For this control, in the present invention, as shown in FIG. 3, the control unit 110 including the first and second buffers 90 and 100 is configured between the EPLD 60 and the chip 70 requiring a specific clock.

In this case, the first buffer 90 may or may not generate a specific clock generated in the EPLD 60 according to the signal generated in the jig mode.

If the JIG MODE is controlled to be LOW, then the first buffer 90 is enabled so that the clock source produced by the EPLD 80 requires the respective clock to be input to the chip 70. Will enter.

On the contrary, when the JIG MODE is controlled to 'HIGH', the second buffer 100 is enabled to receive the system clock in the wireless switching system to operate in the on-line state.

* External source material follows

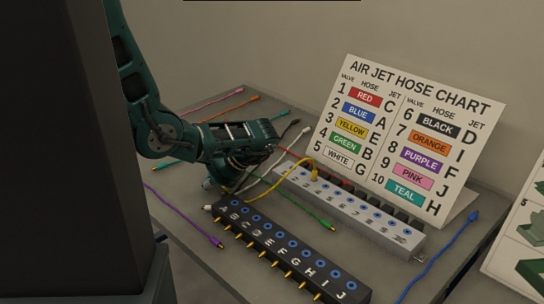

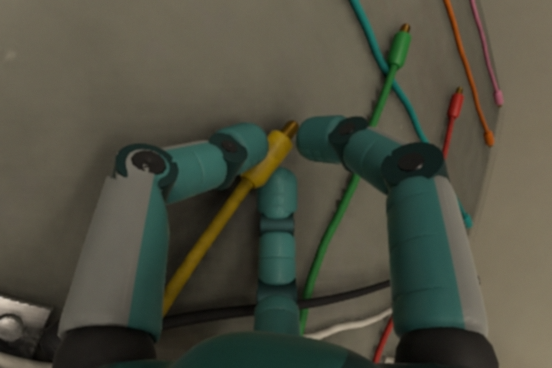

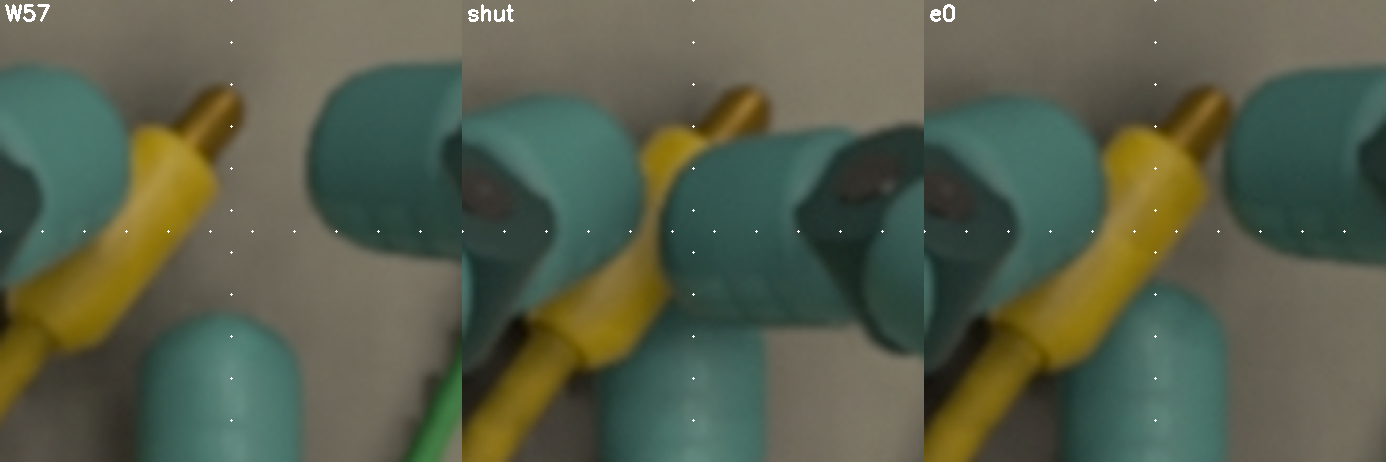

Although the preferred embodiments of the present invention have been described in detail above, those skilled in the art will appreciate that the present invention may be modified without departing from the spirit and scope of the invention as defined in the appended claims. It will be appreciated that modifications or variations may be made. Therefore, changes in the future embodiments of the present invention will not be able to escape the technology of the present invention.

The present invention as described above has the following effects.

First, the on-line mode and jig mode can be selected and used to verify the RF performance test of the DECT base station or errors in the digital part without the need for a radio switching system (K / P system, PBX).

Second, call test with DECT terminal is possible.

Third, since the wireless exchange system is unnecessary when designing the cell, the cell design can be performed in an indoor environment, and thus the strength of the electric field strength can be measured even in a narrow space.

Fourth, it is possible to monitor the data coming from the DECT terminal using the serial port of the DECT base station.

Fifth, the DECT can be used to support a system design using a multi-cell (multi-cell), single cell.

Claims (2)

An oscillator for generating a constant clock; A logic device that receives a clock generated by the oscillator and generates a specific clock required by a specific chip; And And a control unit having a jig mode function operable without an external system clock input between the logic element and a specific chip. The method of claim 1, wherein the control unit A first buffer configured to supply a clock generated by the logic device to the chip according to the jig mode; And a second buffer configured to supply the external system clock to the chip.